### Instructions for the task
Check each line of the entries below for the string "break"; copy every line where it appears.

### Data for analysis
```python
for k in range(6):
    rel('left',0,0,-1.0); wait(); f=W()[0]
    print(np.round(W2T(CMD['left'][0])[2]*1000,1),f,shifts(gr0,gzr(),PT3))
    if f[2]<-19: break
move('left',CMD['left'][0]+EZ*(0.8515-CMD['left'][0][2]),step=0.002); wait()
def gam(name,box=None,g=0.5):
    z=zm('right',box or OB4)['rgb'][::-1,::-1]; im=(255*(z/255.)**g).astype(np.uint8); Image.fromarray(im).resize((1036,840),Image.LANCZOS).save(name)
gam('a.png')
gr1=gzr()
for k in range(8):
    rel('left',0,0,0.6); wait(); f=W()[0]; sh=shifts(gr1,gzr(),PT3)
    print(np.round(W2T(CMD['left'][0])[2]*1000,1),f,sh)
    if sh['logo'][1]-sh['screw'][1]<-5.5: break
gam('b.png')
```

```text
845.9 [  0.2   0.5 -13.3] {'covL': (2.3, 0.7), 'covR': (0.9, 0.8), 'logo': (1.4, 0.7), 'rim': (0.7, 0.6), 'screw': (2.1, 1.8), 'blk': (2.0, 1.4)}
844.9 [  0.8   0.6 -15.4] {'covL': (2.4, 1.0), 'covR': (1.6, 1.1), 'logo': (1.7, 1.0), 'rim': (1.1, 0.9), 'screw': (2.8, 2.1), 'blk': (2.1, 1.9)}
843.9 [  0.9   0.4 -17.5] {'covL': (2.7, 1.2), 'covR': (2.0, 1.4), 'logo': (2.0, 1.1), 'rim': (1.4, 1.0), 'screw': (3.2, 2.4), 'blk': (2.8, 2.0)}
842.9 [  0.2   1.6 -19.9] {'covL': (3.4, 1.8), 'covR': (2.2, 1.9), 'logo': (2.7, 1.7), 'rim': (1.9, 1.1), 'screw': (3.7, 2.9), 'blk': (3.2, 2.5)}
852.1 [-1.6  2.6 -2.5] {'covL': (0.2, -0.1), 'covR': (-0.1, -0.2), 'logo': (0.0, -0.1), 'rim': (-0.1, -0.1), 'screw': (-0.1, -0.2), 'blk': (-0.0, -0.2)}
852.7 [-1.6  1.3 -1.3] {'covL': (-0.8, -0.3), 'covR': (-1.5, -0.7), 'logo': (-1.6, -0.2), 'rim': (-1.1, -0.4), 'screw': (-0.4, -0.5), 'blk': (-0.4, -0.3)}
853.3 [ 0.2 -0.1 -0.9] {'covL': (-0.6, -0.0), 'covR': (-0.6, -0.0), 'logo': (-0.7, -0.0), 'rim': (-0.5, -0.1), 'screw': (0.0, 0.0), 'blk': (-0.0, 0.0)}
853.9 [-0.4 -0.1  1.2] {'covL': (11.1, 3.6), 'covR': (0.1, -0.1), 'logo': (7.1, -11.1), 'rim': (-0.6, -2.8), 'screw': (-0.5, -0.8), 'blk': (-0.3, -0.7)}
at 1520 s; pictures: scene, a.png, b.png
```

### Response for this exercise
    if f[2]<-19: break
    if sh['logo'][1]-sh['screw'][1]<-5.5: break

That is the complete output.